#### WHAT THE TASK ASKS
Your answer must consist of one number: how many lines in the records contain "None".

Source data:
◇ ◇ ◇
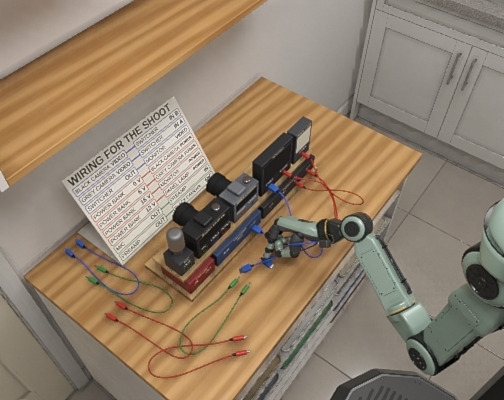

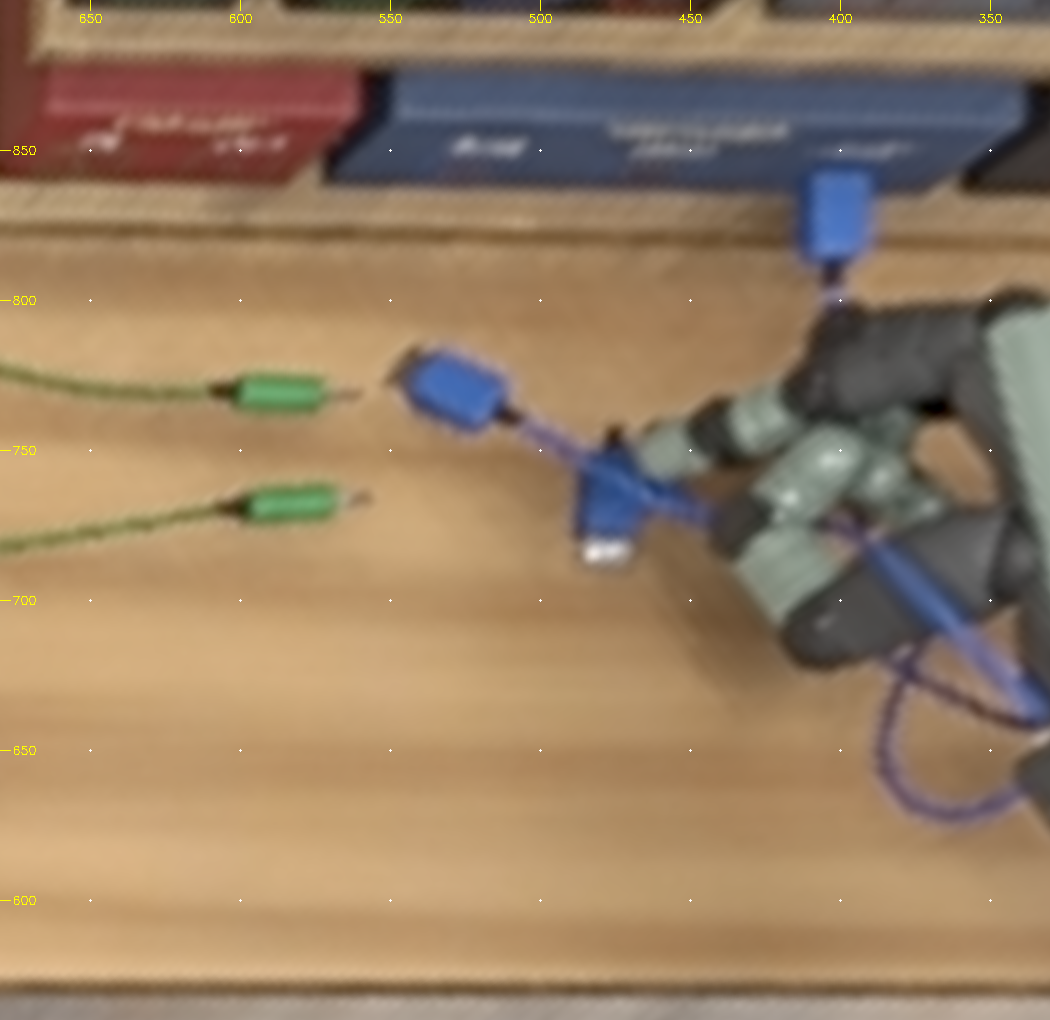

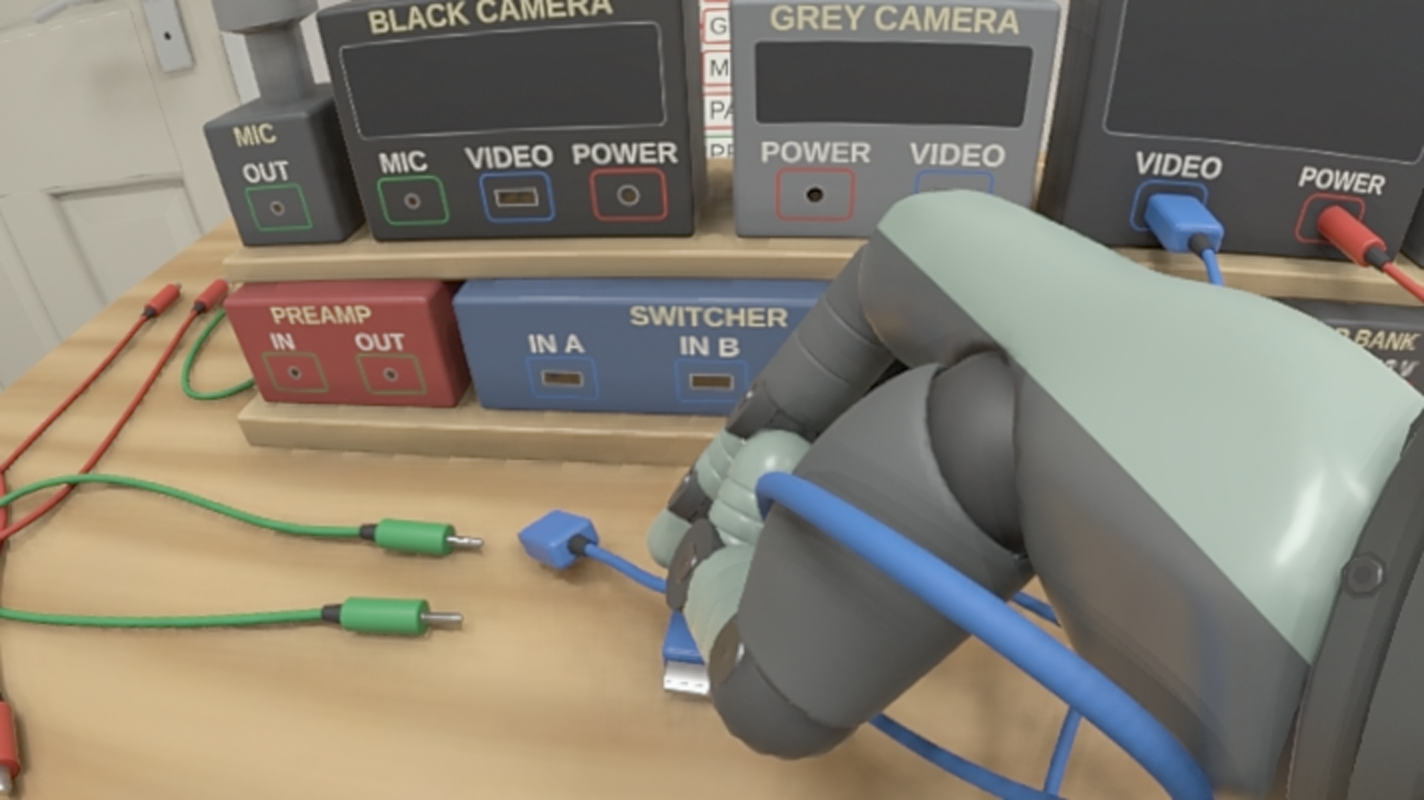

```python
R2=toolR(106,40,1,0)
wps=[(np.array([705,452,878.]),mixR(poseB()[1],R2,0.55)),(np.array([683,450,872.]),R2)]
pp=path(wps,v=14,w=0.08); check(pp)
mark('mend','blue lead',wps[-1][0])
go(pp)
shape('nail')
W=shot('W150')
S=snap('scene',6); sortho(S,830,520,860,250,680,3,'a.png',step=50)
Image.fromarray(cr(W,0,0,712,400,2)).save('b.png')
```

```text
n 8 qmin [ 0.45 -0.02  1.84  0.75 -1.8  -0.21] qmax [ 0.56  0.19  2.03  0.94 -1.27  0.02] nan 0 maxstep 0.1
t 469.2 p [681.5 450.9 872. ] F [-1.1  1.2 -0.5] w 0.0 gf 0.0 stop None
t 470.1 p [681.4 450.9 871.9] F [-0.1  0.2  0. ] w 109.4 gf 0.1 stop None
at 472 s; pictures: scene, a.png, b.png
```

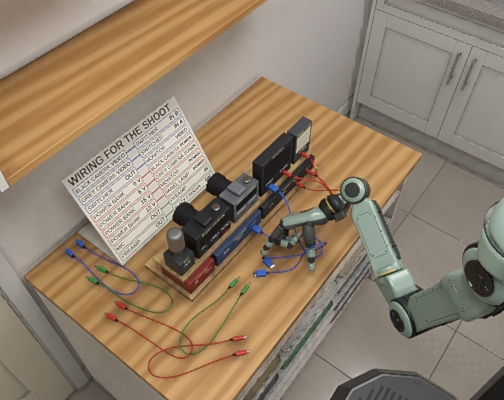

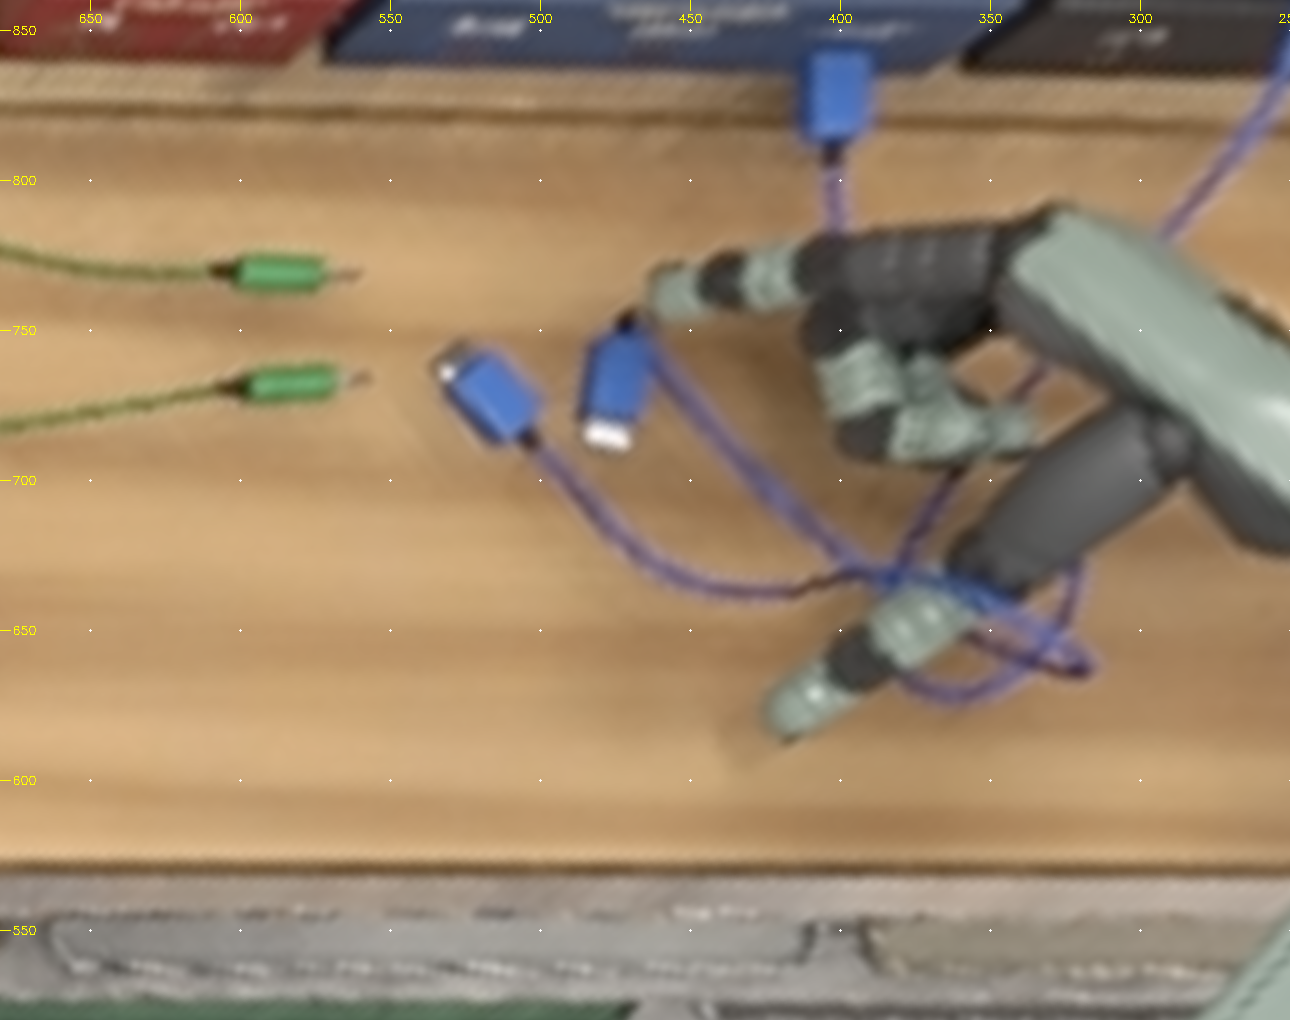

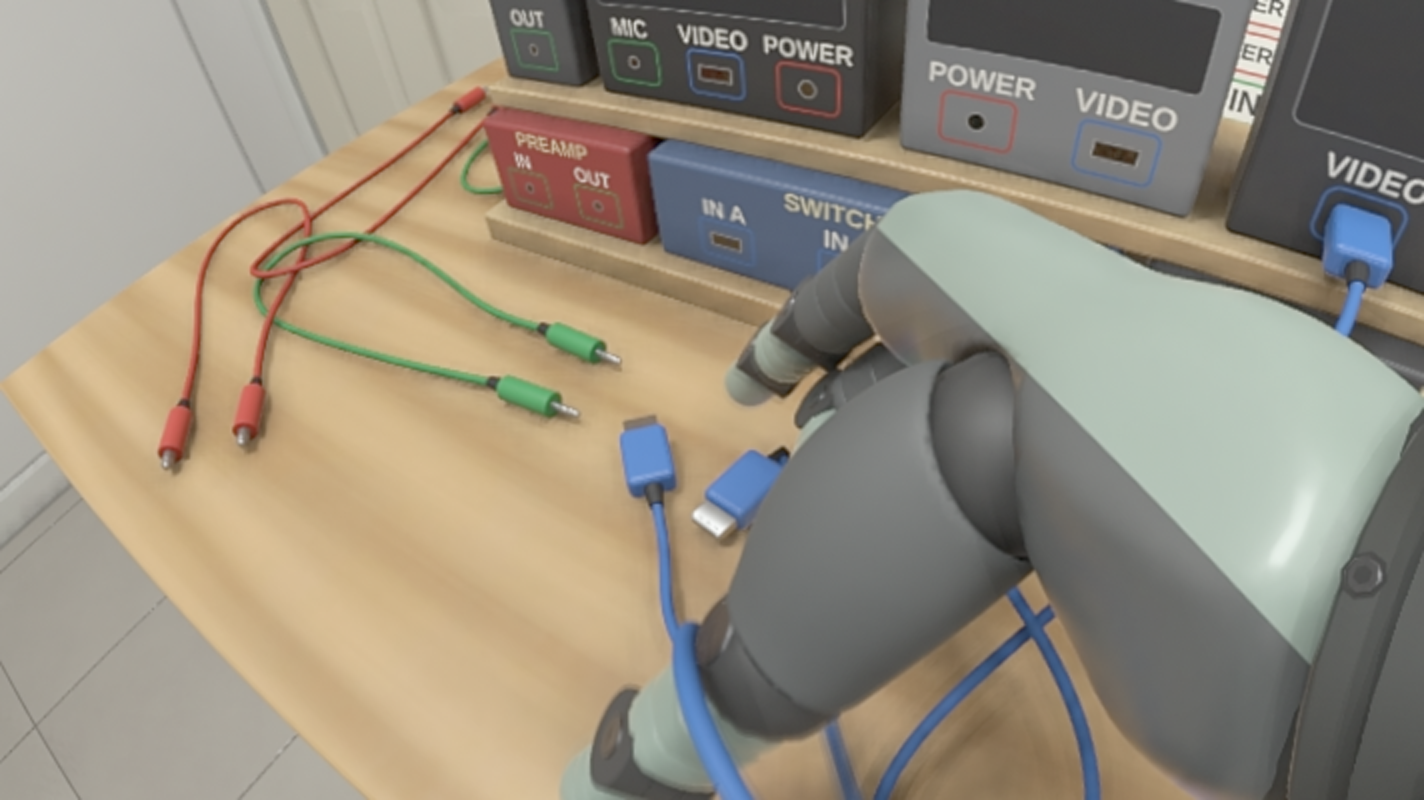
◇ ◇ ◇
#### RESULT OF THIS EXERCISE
2